Southwest University
- Type: Private, for-profit
- Established: 1982
- Accreditation: Distance Education Accrediting Commission (until 2019)
- Location: Kenner, Louisiana, United States
- Campus: Online / Distance education

= Southwest University (Louisiana) =

Private for-profit university

Southwest University (SWU) is a private for-profit university located in Kenner, Louisiana. Founded in 1982, the university offered associate degrees, bachelor's degrees, master's degrees, and certificate programs.

==Academics==
Southwest University offers associate degrees in business administration, criminal justice and general studies; bachelor's degrees in business administration, criminal justice, human resource management, international business, leadership and management, management, marketing, organizational management; master's degrees in business administration, criminal justice and organizational management and it has certificate programs. In the 1980s it offered additional degree programs; BA/MA/Doctor in Psychology, BA/MA/Doctor Counselling/Hypnotherapy, BA/MA/Doctor Counselling Psychology, Doctor of Philosophy in Counseling Psychology, BA/MA/Doctor of Science in Holistic Health Sciences, BS/MS/Doctor in Business Administration, BA/MA/Doctor of Arts in Hospital Administration, BA/MA/Doctor in Criminal Justice and BA/MA/Doctor in Security Administrations. Distance study (non-residential) requirements included assigned study courses, self-developed curriculum plan, research projects and a thesis/dissertation. Additional credit could be obtained by transfer credit, prior learning/experiential learning and military service courses. These degrees were first recognized by the State of Louisiana then the DEAC, CHEA and finally the US department of Education. Theses were registered with the Library of Congress. The University offered an online store for merchandise.

==History==
Southwest University was founded in 1982.

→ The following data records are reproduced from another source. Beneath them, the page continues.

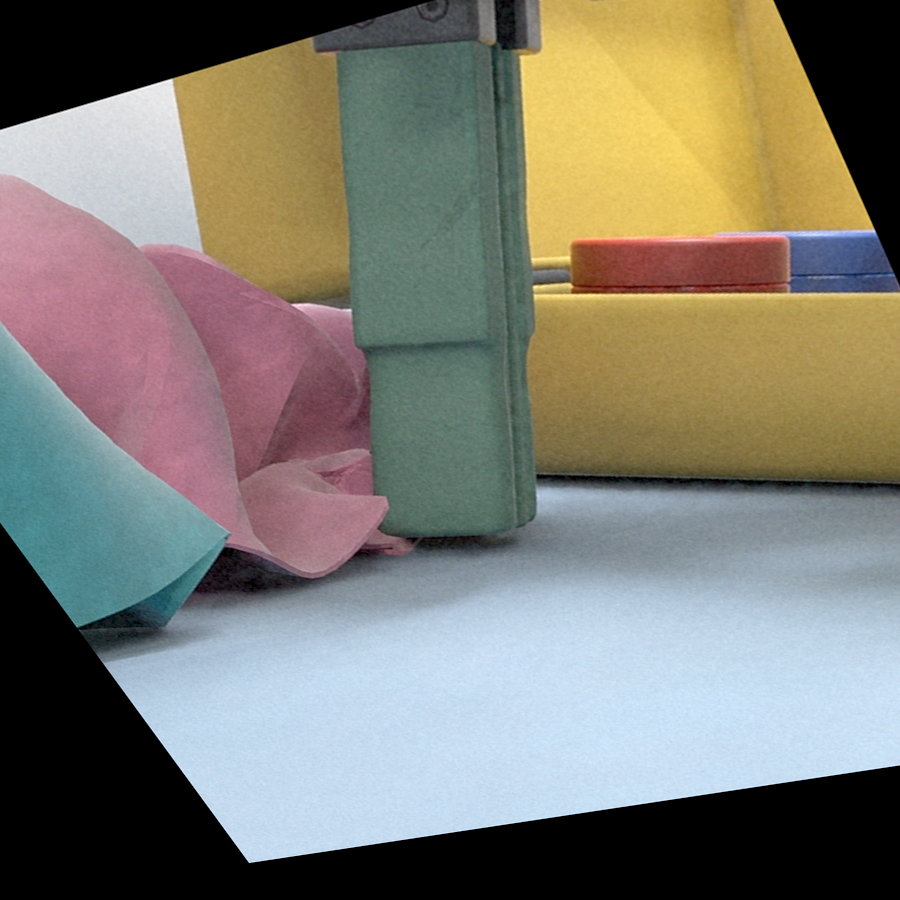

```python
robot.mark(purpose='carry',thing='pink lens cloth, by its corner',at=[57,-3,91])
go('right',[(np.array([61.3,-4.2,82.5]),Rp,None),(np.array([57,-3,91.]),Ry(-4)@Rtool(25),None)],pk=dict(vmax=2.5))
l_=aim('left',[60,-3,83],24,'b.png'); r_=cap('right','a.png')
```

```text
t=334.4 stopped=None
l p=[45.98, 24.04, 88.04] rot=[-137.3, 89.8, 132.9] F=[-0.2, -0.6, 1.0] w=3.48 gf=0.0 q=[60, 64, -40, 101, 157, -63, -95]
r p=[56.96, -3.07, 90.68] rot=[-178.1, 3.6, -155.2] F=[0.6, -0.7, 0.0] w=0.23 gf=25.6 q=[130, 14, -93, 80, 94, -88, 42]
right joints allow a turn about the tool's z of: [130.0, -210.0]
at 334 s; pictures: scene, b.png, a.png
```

On August 29, 2005, the offices of the university were completely crushed by Hurricane Katrina. The university facilitated understudies from substitute offices for over two years while the offices were reconstructed.

==Accreditation==
Southwest University was first registered with Louisiana Board of Regents in 1983 and was accredited by the Distance Education Accrediting Commission and the Council for Higher Education Accreditation until March 2019. All degrees from Southwest University are recognized by the US Department of Education.